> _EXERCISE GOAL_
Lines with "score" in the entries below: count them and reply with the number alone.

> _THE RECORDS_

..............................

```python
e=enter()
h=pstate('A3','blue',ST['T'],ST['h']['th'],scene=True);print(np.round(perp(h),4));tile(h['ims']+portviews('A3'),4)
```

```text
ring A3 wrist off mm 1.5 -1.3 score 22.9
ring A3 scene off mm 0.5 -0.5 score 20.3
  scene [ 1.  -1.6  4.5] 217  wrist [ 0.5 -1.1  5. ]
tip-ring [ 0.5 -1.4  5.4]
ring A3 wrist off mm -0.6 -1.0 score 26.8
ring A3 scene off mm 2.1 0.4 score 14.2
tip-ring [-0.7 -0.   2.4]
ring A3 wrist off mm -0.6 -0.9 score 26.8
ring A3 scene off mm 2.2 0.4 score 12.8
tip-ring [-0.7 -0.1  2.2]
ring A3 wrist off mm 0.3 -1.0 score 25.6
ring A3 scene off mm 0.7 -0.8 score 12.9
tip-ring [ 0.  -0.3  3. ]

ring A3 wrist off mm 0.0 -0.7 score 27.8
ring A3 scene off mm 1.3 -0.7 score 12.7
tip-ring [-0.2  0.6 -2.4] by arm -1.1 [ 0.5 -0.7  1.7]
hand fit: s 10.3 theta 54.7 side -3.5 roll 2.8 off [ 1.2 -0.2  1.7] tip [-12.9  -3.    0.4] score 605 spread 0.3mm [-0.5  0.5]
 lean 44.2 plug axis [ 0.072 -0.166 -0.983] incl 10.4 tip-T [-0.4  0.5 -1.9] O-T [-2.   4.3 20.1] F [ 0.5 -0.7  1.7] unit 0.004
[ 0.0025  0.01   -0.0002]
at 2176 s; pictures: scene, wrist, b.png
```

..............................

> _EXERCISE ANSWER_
11